Would be possible to differentiate between the two? Would be them be able to do any kind of attack on the low entropy generated key?

I ask this mainly because I often generate a lot of 4096 bits keys/certificates/DH parameters and more on VM's and my little knowledge of this is that I want a lot of available entropy to use because it makes more harder to predict things.

I did some search on why randomness is important and I found a blog article (Why secure systems require random numbers) which tries to explain why randomness matter and describes a hack of the popular programming and technology website Hacker News:

And all pseudo-random number generators need to start somewhere; they need to be seeded and that's where Hacker News failed. The random number generator was seeded with the time in milliseconds when the Hacker News software was last started. By some careful work, the attacker managed to make Hacker News crash and could then predict when it restarted within a window of about one minute. From it he was able to predict the unique IDs assigned to users as they logged in and could, therefore, impersonate them.

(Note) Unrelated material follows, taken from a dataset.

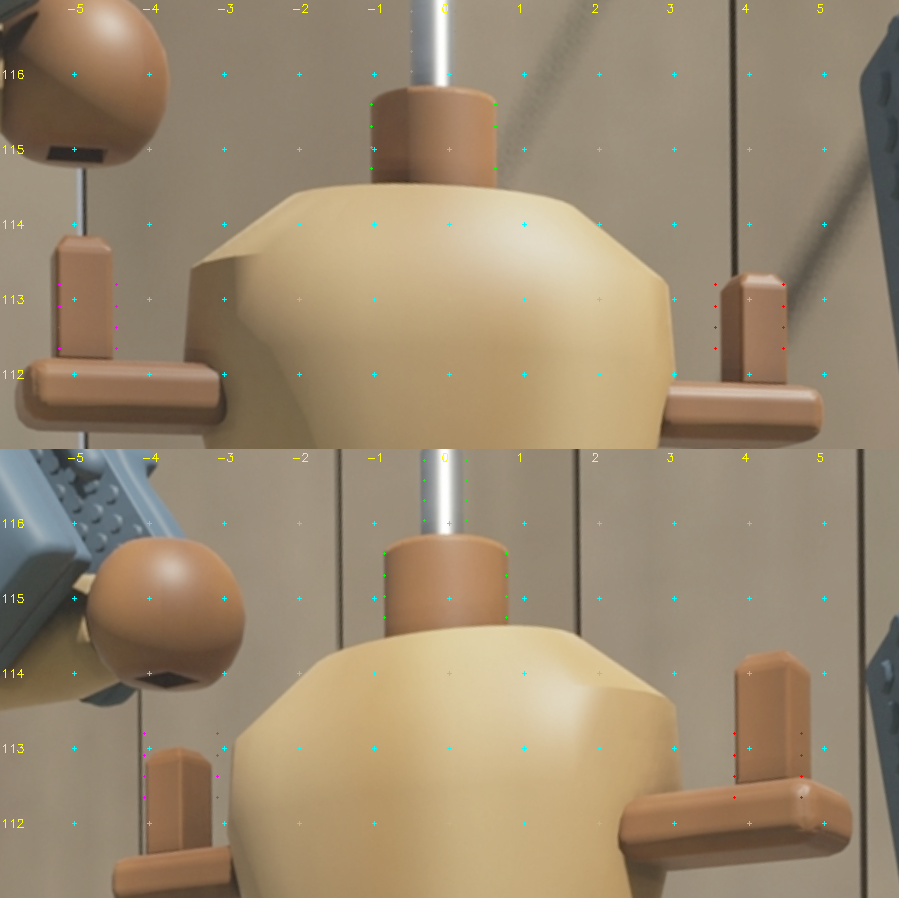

Ok I get that, but doesn't this still need the attacker to make a active attack instead of just passive attacks? I mean you couldn't get a stream of someones traffic and says "Hey this Diffie-Hellman parameters/SSH keys appear to be generated with low entropy so lets attack them", right?

So lets say I've just generated a key or something else with low entropy, but the attacker is not able to launch an active attack and currently does not know which randomly chosen pre-master secret has been used, so what?

I still don't feel I'm being able to really express what I'm saying so I'm going to add this one more example :

Here's part of how a computer using WiFi establishes a secure connection to an access point using the popular WPA2 protocol:

  • The access point generates a random nonce and sends it to the computer.
  • The computer generates a random nonce and sends it to the access point.
  • The access point and the computer continue on from there using those random nonce values to secure the connection.

Ok that's fine. Says I'm MITM you and passively watching the traffic, and it happened that the router had ran out of entropy, so what? How could I somehow know this to even think about launching an attack to cause a new handshake and from them try to predict the random nonce used and thus defeat the encryption?

If the answer is " you can't " like I think, why then it even matters? This wouldn't be the first attack anyone would try unless they could know that a low entropy source was used like they knew on Hacker News event.

Also feel free to edit my title if you can come up with a better title lol.

  • To clarify, are you mainly interested in low entropy keys used in encryption schemes (and inferring / exploiting this based on ciphertexts that you see), or low entropy seeds used in CSPRNGs (and inferring / exploiting this based on random numbers the target is generating), or both? Commented Jul 23, 2015 at 7:12
  • Entropy in terms of passwords means "how hard is it to guess this password (or whatever)". In a stream of traffic, someone eavesdropping would not know which string has low entropy and which one has high entropy, but if they are decrypting everything some things (the ones with low entropy) would show up quicker. See security.stackexchange.com/a/21147
    – Purefan
    Commented Jul 23, 2015 at 7:15
  • @puzzlepalace Both. My reasoning was that since a attacker cannot know if was used a low entropy source to generate e.g ssh keys/dh parameters why it matter? Why would anyone try this attack ? And all those attacks are only possible via active attacks and not passively watching the traffic?
    – Freedo
    Commented Jul 23, 2015 at 7:27
  • @Purefan i know about entropy on passwords when i say "keys" is SSH keys/certificate private keys/etc. Hope I made my question clearer
    – Freedo
    Commented Jul 23, 2015 at 7:30
  • @Freedom In the case of someone only passively watching network traffic: if a CSPRNG has a low entropy seed it will still produce output indistinguishable from random which reveals nothing about the entropy of the seed. Same with a secure encryption scheme, the ciphertext will not leak information about the key. Commented Jul 23, 2015 at 7:44

1 Answer 1


Entropy will basically define the maximum number of different states you random number generator may have at a given moment (more information on the subject can be found here). The higher the entropy is, the higher possibilities there are.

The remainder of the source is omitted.